Quando foi conquistada por Pompeu, as terras dos judeus não se tornaram, imediatamente, uma unidade administrativa do Império Romano, guardando uma certa autonomia, ainda que governada por monarcas politicamente subordinados a Roma, um dos quais foi Herodes, que reinou de 37 a.C. a 4 a.C. Uma grande parte da opinião pública (entre os judeus) estava contra Herodes, por ser idumeu, praticamente incircunciso, um filho de Esaú.
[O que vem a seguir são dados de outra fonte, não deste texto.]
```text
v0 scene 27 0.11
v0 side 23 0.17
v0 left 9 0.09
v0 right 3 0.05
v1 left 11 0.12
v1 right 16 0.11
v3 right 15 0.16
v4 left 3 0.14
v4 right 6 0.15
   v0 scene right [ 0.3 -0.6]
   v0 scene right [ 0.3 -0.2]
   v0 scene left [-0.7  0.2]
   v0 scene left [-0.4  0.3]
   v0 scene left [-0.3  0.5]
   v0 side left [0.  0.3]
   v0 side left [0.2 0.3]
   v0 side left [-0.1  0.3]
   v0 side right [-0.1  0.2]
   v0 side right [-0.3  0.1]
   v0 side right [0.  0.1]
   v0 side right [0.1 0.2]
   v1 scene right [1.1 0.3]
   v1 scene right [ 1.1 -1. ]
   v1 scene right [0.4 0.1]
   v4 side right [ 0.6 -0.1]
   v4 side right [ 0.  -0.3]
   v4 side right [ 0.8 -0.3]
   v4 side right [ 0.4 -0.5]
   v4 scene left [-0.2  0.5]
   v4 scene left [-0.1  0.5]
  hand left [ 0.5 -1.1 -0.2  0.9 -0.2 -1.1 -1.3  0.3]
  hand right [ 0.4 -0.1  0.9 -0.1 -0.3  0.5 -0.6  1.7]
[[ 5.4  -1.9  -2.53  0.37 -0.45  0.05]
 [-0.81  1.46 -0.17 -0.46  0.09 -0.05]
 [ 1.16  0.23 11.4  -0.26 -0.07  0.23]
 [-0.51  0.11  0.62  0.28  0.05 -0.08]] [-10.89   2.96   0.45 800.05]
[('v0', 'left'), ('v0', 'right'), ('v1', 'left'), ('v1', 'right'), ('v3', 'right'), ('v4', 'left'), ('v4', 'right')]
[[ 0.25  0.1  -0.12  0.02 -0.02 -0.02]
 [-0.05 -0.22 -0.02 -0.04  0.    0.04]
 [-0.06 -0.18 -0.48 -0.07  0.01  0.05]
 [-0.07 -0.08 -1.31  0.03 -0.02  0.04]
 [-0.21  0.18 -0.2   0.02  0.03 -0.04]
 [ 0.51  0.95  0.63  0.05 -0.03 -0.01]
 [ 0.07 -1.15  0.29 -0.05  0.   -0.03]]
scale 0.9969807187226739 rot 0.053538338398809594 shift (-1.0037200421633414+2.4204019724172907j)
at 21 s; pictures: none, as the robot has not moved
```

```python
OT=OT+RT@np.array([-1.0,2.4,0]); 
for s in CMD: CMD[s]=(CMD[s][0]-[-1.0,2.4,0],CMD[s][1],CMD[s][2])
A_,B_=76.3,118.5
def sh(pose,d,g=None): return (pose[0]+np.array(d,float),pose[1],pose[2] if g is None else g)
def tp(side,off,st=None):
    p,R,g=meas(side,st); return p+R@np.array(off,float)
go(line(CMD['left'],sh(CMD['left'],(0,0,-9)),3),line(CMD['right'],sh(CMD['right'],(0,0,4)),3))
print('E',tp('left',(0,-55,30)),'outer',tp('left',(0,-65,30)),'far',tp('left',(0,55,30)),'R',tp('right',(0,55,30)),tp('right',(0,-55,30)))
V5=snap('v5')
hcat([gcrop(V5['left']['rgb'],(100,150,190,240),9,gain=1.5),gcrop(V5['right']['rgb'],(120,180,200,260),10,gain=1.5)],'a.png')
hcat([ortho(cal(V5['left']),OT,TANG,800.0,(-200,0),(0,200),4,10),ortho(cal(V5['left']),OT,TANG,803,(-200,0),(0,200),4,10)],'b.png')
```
Este período de Herodes, podemos dizer que a vida política se apresentou sempre conturbada e à beira de levantamentos e conspirações, sempre abafadas de forma violenta pelo mesmo Herodes.

Após a morte de Herodes, o território foi dividido em três principados entre os seus filhos: Arquelau, Herodes Antipas e FilipeA partir de 6 d.C., tornou-se uma província romana sob jurisdição parcial do governador da Síria. A administração do território foi entregue a governadores romanos da ordem equestre, chamados 'prefeitos'. Mais tarde, foram também chamados 'procuradores'. Arquelau foi chamado a Roma e partiu para o exílio. Idumeia, Judeia e Samaria foram entregues a Arquelau Herodes; Antipas Herodes ficou com a Galileia e Filipe ficou com a região de Basã. Entretanto, Arquelau não conseguiu suportar as pressões e os conflitos na região da Judeia, sendo substituído por Procuradores Romanos. Dessa maneira, as regiões da Galileia e Judeia eram governadas por dois atores principais: Na Judeia e Samaria, um oficial romano; na Galileia, Herodes Antipas. 
Grande admirador da cultura greco-romana, Herodes lançou um audacioso programa de construções, que incluía as cidades de Cesareia e Sebástia e as fortalezas em Heródio e Massada.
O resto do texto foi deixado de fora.